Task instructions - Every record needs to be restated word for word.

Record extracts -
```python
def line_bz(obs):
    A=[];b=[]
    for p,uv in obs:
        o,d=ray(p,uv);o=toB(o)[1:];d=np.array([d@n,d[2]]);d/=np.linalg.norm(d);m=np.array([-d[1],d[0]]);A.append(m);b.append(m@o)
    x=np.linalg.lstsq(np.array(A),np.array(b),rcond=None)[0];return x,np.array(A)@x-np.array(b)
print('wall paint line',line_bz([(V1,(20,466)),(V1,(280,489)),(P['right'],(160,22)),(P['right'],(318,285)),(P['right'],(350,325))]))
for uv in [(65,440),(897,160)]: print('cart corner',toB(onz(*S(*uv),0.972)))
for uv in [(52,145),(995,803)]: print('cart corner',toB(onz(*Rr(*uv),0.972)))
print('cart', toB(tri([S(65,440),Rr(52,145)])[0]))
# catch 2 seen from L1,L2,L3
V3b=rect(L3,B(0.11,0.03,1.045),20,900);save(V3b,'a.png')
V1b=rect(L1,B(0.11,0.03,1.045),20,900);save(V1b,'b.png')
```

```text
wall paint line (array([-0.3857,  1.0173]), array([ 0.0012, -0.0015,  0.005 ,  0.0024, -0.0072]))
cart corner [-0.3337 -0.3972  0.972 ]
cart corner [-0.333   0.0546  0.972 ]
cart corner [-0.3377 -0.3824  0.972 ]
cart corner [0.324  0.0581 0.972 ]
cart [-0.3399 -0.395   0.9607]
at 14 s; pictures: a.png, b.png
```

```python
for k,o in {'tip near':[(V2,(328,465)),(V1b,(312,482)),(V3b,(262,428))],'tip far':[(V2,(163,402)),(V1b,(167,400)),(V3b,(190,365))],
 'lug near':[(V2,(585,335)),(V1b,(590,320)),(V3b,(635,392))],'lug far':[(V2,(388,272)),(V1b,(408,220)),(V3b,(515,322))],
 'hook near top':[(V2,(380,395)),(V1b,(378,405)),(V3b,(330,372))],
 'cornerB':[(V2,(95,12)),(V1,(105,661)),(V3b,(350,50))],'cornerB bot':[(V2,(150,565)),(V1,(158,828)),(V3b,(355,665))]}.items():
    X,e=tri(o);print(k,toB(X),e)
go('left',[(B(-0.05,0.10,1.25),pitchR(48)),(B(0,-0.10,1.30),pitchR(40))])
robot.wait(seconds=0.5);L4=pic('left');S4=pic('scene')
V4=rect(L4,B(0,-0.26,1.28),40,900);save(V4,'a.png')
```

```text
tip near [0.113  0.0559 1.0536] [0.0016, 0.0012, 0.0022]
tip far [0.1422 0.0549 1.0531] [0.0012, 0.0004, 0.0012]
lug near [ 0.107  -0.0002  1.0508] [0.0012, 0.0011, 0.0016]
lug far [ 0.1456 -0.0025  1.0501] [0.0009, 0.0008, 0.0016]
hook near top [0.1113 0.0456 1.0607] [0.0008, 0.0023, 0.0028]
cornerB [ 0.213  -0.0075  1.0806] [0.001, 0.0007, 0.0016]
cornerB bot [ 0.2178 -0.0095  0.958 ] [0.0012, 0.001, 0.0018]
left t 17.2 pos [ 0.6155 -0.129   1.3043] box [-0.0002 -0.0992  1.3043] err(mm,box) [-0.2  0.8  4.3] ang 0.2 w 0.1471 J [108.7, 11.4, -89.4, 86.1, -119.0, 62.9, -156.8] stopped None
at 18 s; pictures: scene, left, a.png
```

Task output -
```python
def line_bz(obs):
    A=[];b=[]
    for p,uv in obs:
        o,d=ray(p,uv);o=toB(o)[1:];d=np.array([d@n,d[2]]);d/=np.linalg.norm(d);m=np.array([-d[1],d[0]]);A.append(m);b.append(m@o)
    x=np.linalg.lstsq(np.array(A),np.array(b),rcond=None)[0];return x,np.array(A)@x-np.array(b)
print('wall paint line',line_bz([(V1,(20,466)),(V1,(280,489)),(P['right'],(160,22)),(P['right'],(318,285)),(P['right'],(350,325))]))
for uv in [(65,440),(897,160)]: print('cart corner',toB(onz(*S(*uv),0.972)))
for uv in [(52,145),(995,803)]: print('cart corner',toB(onz(*Rr(*uv),0.972)))
print('cart', toB(tri([S(65,440),Rr(52,145)])[0]))
# catch 2 seen from L1,L2,L3
V3b=rect(L3,B(0.11,0.03,1.045),20,900);save(V3b,'a.png')
V1b=rect(L1,B(0.11,0.03,1.045),20,900);save(V1b,'b.png')
```

```text
wall paint line (array([-0.3857,  1.0173]), array([ 0.0012, -0.0015,  0.005 ,  0.0024, -0.0072]))
cart corner [-0.3337 -0.3972  0.972 ]
cart corner [-0.333   0.0546  0.972 ]
cart corner [-0.3377 -0.3824  0.972 ]
cart corner [0.324  0.0581 0.972 ]
cart [-0.3399 -0.395   0.9607]
at 14 s; pictures: a.png, b.png
```

```python
for k,o in {'tip near':[(V2,(328,465)),(V1b,(312,482)),(V3b,(262,428))],'tip far':[(V2,(163,402)),(V1b,(167,400)),(V3b,(190,365))],
 'lug near':[(V2,(585,335)),(V1b,(590,320)),(V3b,(635,392))],'lug far':[(V2,(388,272)),(V1b,(408,220)),(V3b,(515,322))],
 'hook near top':[(V2,(380,395)),(V1b,(378,405)),(V3b,(330,372))],
 'cornerB':[(V2,(95,12)),(V1,(105,661)),(V3b,(350,50))],'cornerB bot':[(V2,(150,565)),(V1,(158,828)),(V3b,(355,665))]}.items():
    X,e=tri(o);print(k,toB(X),e)
go('left',[(B(-0.05,0.10,1.25),pitchR(48)),(B(0,-0.10,1.30),pitchR(40))])
robot.wait(seconds=0.5);L4=pic('left');S4=pic('scene')
V4=rect(L4,B(0,-0.26,1.28),40,900);save(V4,'a.png')
```

```text
tip near [0.113  0.0559 1.0536] [0.0016, 0.0012, 0.0022]
tip far [0.1422 0.0549 1.0531] [0.0012, 0.0004, 0.0012]
lug near [ 0.107  -0.0002  1.0508] [0.0012, 0.0011, 0.0016]
lug far [ 0.1456 -0.0025  1.0501] [0.0009, 0.0008, 0.0016]
hook near top [0.1113 0.0456 1.0607] [0.0008, 0.0023, 0.0028]
cornerB [ 0.213  -0.0075  1.0806] [0.001, 0.0007, 0.0016]
cornerB bot [ 0.2178 -0.0095  0.958 ] [0.0012, 0.001, 0.0018]
left t 17.2 pos [ 0.6155 -0.129   1.3043] box [-0.0002 -0.0992  1.3043] err(mm,box) [-0.2  0.8  4.3] ang 0.2 w 0.1471 J [108.7, 11.4, -89.4, 86.1, -119.0, 62.9, -156.8] stopped None
at 18 s; pictures: scene, left, a.png
```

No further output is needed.